Certainly here in the States much of this is the outcome of the success of my fellow lawyers in suing, and obtaining damages for people who do incredibly foolish things- such as placing hot paper cups full of coffee on their laps while driving.

I am reminded of a law school professor who asked our class the question, "At precisely what point does a person become too dumb to live?"

No hot coffee or delicious cheeses for us so these folks can be protected from themselves?

I'd better not get started ...this is related to a lot of my other quarrels with the sanitized, Disney World life so many people seem to prefer these days. It is hard to believe , but a lot of folks would rather visit the pretend Paris in Los Vegas than the real one. Or eat a yellow soapy block of pasteurized "milk product" than a gorgeous cheese.

Sorry. end of rant.

June said...

Exactly. A Five Star Rant.

Sam said...

June might be surprised to find out that you can not get a decent cuppa over here too - precisely because of the boiling water problem. Not in any restaurant or cafe do they make the water quite hot enough for tea.

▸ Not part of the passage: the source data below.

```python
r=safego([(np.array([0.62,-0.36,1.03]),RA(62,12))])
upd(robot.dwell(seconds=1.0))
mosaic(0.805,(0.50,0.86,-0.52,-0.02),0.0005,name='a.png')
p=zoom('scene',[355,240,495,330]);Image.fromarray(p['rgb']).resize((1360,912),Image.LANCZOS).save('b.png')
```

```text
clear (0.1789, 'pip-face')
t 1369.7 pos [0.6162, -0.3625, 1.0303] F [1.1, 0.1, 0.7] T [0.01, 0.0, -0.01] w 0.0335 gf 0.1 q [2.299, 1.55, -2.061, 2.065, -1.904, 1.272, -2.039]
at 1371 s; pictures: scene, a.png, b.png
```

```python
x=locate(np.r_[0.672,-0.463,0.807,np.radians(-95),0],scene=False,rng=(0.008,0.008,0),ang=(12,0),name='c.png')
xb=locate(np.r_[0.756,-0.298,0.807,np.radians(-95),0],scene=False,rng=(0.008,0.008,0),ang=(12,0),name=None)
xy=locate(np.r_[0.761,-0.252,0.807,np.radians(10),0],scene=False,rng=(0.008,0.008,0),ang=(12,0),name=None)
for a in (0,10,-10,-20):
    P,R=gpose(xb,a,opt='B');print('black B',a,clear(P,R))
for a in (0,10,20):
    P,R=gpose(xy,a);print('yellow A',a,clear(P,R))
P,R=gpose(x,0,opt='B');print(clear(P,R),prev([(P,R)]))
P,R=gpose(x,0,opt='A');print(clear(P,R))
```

though you can actually get montgomery cheddar here i believe in wholefoods and cowgirl. I am not sure how they manage that, but I have seen raw cheeses from Neals Yard for sale in SF.

June said...

I'll have a small tea rant here myself...on the days when all I want is an ordinary cuppa it drives me bonkers when people insist on listing all the dried up packets in the cupboard (hibiscus-and-spinach, gentian-and-cauliflower...) Just a CUP OF TEA please!

Sam said...

June - I got hold of some montgomery for my tea party and it was a hit! Oh so delicious. My English friend penny and I agreed it must be the best in the world, as you say!

Sam said...

ps - i am with you on the 'hippy teas'!